MEMBAHAS mengenai sistem pemilihan umum merupakan diskursus yang tidak bisa dilepaskan dengan eksistensi partai politik sebagai peserta pemilihan umum legislatif sebagaimana yang ditetapkan dalam konstitusi.
Oleh sebab itu, kualitas demokrasi internal partai politik akan menentukan pelaksanaan pemilihan umum, apakah dapat mewujudkan suatu demokrasi politik secara substantif atau sebaliknya.
Allen Hicken menyebutkan, keberadaan partai politik menentukan sehat tidaknya kualitas representasi/perwakilan.
Sejalan dengan itu, Djayadi Hanan (2021) menekankan bahwa ketika partai politik bermasalah, maka akan menjadi hulu persoalan terhadap buruknya kualitas demokrasi dan pemerintahan.
Sistem pemilu merupakan metode untuk mengonversi suara yang didapat oleh peserta pemilu menjadi perolehan kursi di parlemen ataupun eksekutif.
Karena posisinya yang sangat strategis, pada saat pembahasan rancangan undang-undang pemilu di parlemen, sejumlah politisi berseloroh bahwa pengaturan soal sistem pemilu adalah soal hidup mati mereka dan partai politik tempat mereka bernaung (Titi Anggraini, 2023).

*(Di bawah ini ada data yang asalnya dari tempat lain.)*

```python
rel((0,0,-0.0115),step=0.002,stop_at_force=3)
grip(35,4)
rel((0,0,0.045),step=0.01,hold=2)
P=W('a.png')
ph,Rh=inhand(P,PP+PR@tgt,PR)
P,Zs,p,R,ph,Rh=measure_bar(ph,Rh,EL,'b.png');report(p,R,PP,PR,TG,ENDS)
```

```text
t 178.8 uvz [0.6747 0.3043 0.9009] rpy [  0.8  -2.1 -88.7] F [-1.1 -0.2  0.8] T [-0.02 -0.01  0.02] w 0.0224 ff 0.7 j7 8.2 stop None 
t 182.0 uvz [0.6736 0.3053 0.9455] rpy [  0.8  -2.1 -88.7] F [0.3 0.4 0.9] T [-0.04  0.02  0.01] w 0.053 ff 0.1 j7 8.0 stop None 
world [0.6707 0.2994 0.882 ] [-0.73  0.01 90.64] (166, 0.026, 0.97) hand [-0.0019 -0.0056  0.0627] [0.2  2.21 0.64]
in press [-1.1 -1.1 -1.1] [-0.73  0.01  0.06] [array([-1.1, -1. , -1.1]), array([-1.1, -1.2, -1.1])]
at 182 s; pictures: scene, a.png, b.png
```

Tarik menarik kepentingan pragmatis-elitis parpol dalam penentuan kebijakan sistem pemilihan umum, merupakan konsekuensi logis dari realitas buruk internalisasi partai politik Indonesia saat ini yang di bawah kendali oligarki.
Praktik oligarkis parpol dapat dibuktikan dengan perlakuan istimewa (privilege) keluarga pimpinan parpol, baik dalam struktur internal parpol maupun pemerintahan seperti yang terjadi di PDIP, Golkar, Demokrat, Nasdem, Gerindra, Perindo, PAN dan lainnya.
Kemudian, nuansa oligarkis kedua, yakni perilaku koruptif partai politik, sebagaimana hasil temuan Transparency International Indonesia (2021) bahwa lembaga DPR RI yang berasal dari partai politik merupakan lembaga terkorup di Indonesia.
Hasil survei menunjukan sebanyak 51 persen responden mempersepsikan DPR RI sebagai lembaga terkorup diikuti pejabat pemerintah daerah 48 persen, kepolisian 33 persen, pebisnis 25 persen, pengadilan/hakim 24 persen, presiden/menteri 20 persen, LSM 19 persen, TNI 8 persen, pemuka agama 7 persen.
Nuansa oligarkis dalam internal partai politik disebabkan faktor kepemimpinan (leadership) yang pada umumnya masih mengedepankan semangat personifikasi, eksklusivisme, dan elitisme.
Kemunculan figur atau kelompok yang memiliki modalitas politik terkait faktor historis atau finansial atau keduanya kerap menjadi inner cirle yang sulit terbantahkan.
Selain itu beberapa partai dalam aturan mainnya yang ditetapkan dalam AD/ART juga memberikan peluang sentralisasi kekuasaan kepada figur atau kelompok tertentu dalam internal partai (Firman Noor,2021).
Pendidikan kader yang hanya dijadikan agenda formalitas membuat regenerasi kepemimpinan partai tidak objektif karena kultur dinasti politik dan oligarkis daripada menyiapkan kader yang ideologis dan berkualitas.
Implikasinya, kehidupan demokrasi internal tidak berkembang dan proses penentuan kebijakan internal ditentukan oleh segelintir elite saja.